State v. Ransell

41 Conn. 433 | Conn. | 1874

Phelps, J.

The information in this case is brought for the violation of one of the several clauses of section seventy-five, of chapter four, of title fifty-one, of the Revised Statutes of 1866, and the motion is predicated on certain alleged errors of the court in its ruling on the question of the admissibility of certain evidence, and in the instruction given to the jury.

The charge of the court is first objected to for the reason that the jury were instructed that the law imposes on husband and wife the reciprocal duties of the marriage relation while *440it continues, without reference to any particular circumstances connected with the marriage; and that if a marriage lawful in form and free from fraud or other invalidating difficulty was proved, the husband was bound to support the wife without regard to her previous character or conduct, or to any advice given or inducements held out to him, by reason of which he changed his determination not to marry.

In this we perceive no error. The instruction was of course given with reference to the facts in the case, and the recital in the motion shows that the defendant was acquainted with the previous character of his wife and participated in the wrongful conduct of which she is claimed to have been guilty before the marriage. Any representations made to him while under arrest upon a process seeking to compel him to give security for the support of an unborn child whose paternity was charged to him, to the effect that he had better marry to avoid imprisonment, and that he need not live with and could obtain a divorce from his wife, though they may have operated to remove his objections to the marriage, yet they constitute no legal defence to a prosecution against him for misspending his earnings and not providing for the support of his family. If the obligation to support a wife and children may be held to be contingent upon such considerations, the security for their proper maintenance, now in many cases quite uncertain, will be precarious indeed.

It is further objected that the court declined to instruct the jury that to find the defendant guilty they must be satisfied beyond a reasonable doubt that he wilfully misspent those earnings which he should have appropriated to the support of his family, and did not otherwise provide for them, and that to convict the defendant they must find that he was a person of similar habits and character to those of the other classes of persons enumerated in the same section of the statute.

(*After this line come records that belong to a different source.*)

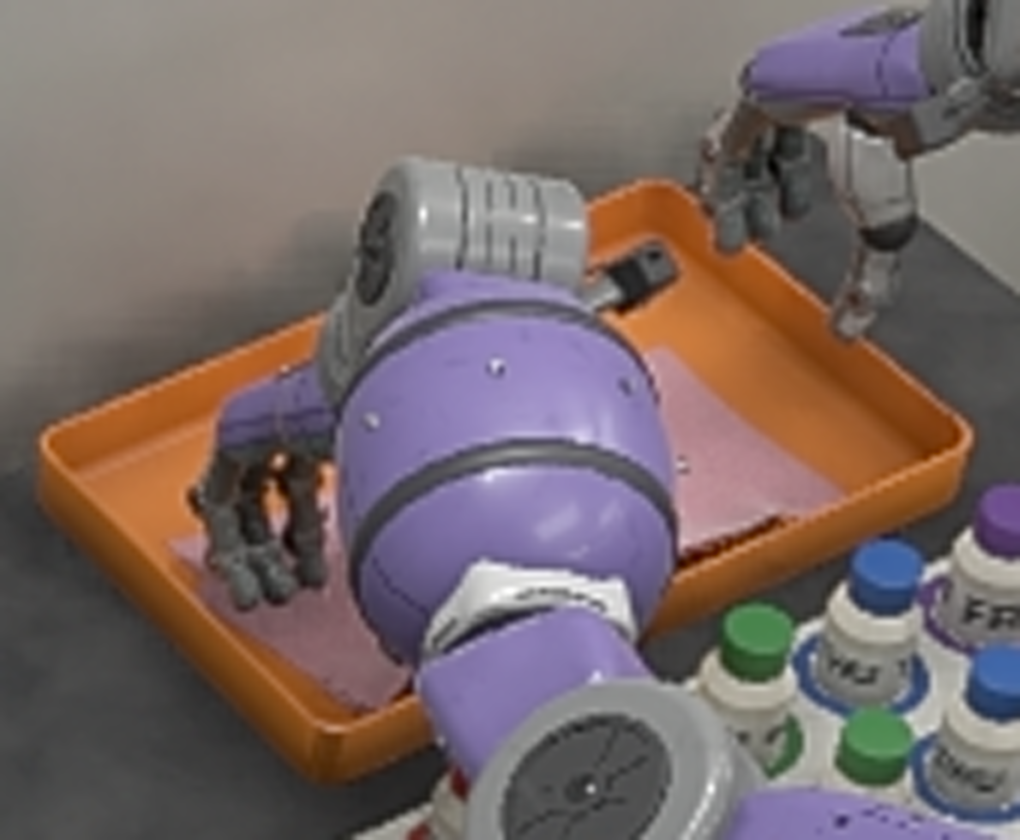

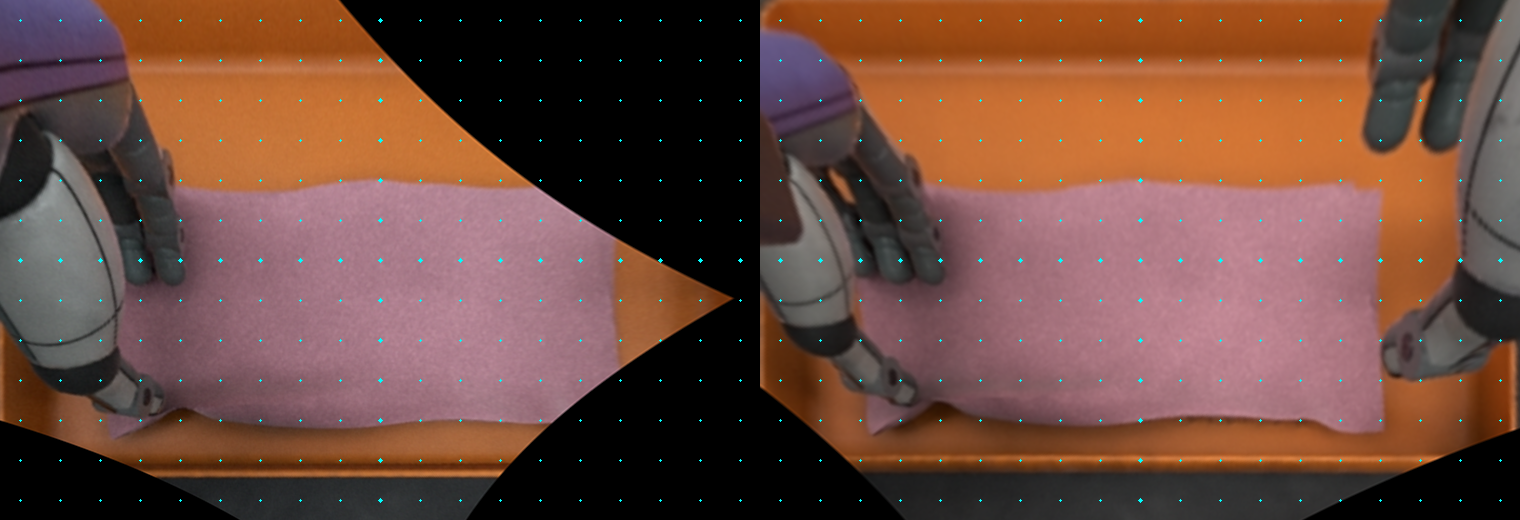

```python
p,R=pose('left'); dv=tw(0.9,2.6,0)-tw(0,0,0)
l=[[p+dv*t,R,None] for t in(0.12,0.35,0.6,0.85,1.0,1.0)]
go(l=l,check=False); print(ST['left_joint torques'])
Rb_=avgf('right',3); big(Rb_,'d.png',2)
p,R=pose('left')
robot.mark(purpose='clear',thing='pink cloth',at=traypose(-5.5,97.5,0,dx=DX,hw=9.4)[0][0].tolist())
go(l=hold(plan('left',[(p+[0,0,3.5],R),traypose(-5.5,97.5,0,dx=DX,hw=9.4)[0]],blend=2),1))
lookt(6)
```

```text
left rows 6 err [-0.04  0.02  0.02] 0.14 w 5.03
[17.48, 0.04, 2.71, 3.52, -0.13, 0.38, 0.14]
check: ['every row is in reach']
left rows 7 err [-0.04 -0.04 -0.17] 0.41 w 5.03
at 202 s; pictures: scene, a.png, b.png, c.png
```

The jury were told that the other clauses in that section, and all questions of character, except as pertinent to the inquiry whether the defendant misspent his earnings, were immaterial, and that to determine that question in the affirma*441tive it was not necessary to prove a criminal, reprehensible, or morally improper expenditure of earnings; and that this clause of the statute was violated when a man having a family and earnings sufficient for their support, appropriates them to other purposes, leaving his family unprovided for; and that he was responsible if a vicious omission of duty was proved.

By this we do not understand, and we think the jury could ■not have understood the court to mean, that an intent to violate this provision of the law was not necessary. We think a vicious omission of duty includes such an intent. The record shows that the defendant deserted his wife immediately upon the marriage, and in fact married her with that purpose, and continued such desertion until his arrest upon the information. The intent to abandon his wife and his deliberate refusal to support his family, were under the circumstances necessarily found by the jury. The fact also appears that he was in the receipt of sufficient earnings, and thereby possessed the ability, to furnish the necessary support, but instead of doing that, that he expended them in assisting the family of his brother and for other purposes, all which may have been otherwise lawful, and not a literal wasting or squandering of his means, yet, accompanied by the wrongful intent, none the less a misspending with reference to the support of his family. We think the charge was in this respect unexceptionable.

The court admitted evidence offered by the state to prove the fact of non-support by the defendant of his family during the entire time, which was about a month, between the marriage of the parties and the commencement of the prosecution; to which the counsel for the defendant objected, ■ except as to that which applied only and directly to the day named in the information.

We do not dpubt but that the evidence was admissible, if not as substantive proof of the commission of the offence on the day named, at least to show the guilty intent to withhold the support which the law imposed on the defendant, and the intentional refusal to furnish which is an essential element *442in the offence. It may have been satisfactorily shown by a less amount of proof, or by that embraced within a narrower space of time, but we see no objection to it in its application to the question of intent existing in the mind of the defendant on the day named in the information.

We advise that a new trial be not granted.

In this opinion the other judges concurred; except Foster, J., who, having tried the case in the court below, did not sit.